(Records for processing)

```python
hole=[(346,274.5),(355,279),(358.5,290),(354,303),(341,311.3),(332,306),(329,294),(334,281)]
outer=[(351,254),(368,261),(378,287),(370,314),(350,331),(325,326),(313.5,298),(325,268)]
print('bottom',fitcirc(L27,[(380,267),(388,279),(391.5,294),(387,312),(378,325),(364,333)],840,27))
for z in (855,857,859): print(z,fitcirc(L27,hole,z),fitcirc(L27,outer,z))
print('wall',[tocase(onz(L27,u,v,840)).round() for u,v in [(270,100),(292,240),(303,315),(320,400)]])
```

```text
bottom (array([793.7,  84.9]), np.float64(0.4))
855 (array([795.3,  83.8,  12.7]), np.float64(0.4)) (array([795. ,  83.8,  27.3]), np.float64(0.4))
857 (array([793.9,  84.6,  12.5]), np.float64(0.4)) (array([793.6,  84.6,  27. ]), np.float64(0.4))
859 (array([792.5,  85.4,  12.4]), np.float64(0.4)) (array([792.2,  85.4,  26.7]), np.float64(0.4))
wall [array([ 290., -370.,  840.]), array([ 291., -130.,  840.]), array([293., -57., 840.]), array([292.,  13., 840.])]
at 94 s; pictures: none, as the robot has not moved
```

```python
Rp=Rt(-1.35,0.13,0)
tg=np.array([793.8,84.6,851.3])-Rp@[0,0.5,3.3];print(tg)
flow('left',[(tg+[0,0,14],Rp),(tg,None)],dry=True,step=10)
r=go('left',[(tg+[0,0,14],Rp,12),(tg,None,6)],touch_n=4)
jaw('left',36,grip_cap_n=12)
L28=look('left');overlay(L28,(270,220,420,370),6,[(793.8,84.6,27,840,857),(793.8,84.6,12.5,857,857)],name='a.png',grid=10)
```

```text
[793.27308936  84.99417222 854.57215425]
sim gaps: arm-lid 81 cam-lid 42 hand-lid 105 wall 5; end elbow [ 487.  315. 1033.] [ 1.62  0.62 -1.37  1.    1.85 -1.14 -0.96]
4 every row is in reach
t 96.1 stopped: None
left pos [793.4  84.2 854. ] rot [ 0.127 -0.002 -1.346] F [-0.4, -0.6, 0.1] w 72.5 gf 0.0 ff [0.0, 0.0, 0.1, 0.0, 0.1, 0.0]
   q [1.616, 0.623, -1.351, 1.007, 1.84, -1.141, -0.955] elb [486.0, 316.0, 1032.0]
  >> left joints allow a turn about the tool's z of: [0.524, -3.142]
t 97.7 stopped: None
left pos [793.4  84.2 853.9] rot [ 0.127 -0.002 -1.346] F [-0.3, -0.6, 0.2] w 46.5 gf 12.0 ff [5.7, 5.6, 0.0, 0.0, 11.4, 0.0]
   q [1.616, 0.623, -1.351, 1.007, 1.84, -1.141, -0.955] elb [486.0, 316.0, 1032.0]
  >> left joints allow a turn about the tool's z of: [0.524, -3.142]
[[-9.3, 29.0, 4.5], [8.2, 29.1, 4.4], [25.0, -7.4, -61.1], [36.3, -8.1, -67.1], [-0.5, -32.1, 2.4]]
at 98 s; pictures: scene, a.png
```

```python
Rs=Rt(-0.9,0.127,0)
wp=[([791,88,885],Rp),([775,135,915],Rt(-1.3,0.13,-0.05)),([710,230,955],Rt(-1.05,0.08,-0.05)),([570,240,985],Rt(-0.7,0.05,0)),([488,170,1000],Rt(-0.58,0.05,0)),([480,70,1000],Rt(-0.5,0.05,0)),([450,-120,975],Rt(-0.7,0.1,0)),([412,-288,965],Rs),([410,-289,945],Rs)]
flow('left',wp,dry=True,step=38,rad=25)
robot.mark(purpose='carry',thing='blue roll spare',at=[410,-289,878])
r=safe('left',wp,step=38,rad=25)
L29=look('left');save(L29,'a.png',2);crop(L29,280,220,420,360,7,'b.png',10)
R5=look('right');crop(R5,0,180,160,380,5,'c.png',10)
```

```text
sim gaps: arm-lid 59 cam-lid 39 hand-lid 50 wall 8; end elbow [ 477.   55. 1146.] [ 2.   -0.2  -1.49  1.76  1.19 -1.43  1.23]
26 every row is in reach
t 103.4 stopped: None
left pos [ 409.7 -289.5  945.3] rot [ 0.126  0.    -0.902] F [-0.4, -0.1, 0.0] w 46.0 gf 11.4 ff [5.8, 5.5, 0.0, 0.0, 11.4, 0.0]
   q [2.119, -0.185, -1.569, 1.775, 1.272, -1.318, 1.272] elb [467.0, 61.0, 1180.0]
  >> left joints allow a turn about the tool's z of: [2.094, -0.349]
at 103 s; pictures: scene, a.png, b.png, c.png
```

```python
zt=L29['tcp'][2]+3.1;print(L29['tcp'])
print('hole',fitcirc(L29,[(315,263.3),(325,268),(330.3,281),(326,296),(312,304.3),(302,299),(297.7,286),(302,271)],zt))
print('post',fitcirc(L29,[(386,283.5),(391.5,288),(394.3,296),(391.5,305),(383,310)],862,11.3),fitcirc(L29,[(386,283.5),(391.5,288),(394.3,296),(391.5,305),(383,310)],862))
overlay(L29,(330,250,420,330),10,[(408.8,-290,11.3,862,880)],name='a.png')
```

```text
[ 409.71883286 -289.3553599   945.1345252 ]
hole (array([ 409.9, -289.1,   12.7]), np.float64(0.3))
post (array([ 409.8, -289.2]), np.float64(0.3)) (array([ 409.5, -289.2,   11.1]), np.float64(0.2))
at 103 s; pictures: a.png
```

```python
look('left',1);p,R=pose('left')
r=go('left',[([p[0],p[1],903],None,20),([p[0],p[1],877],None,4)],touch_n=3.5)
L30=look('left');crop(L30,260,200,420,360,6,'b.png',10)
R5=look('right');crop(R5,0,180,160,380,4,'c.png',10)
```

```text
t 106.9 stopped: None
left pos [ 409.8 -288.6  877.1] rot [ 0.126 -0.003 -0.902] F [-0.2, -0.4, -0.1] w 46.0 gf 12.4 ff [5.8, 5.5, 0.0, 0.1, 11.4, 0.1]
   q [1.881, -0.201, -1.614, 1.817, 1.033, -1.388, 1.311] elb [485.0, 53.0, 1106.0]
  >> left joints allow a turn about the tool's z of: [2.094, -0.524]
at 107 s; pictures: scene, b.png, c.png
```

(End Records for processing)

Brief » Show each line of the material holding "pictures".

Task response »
at 94 s; pictures: none, as the robot has not moved
at 98 s; pictures: scene, a.png
at 103 s; pictures: scene, a.png, b.png, c.png
at 103 s; pictures: a.png
at 107 s; pictures: scene, b.png, c.png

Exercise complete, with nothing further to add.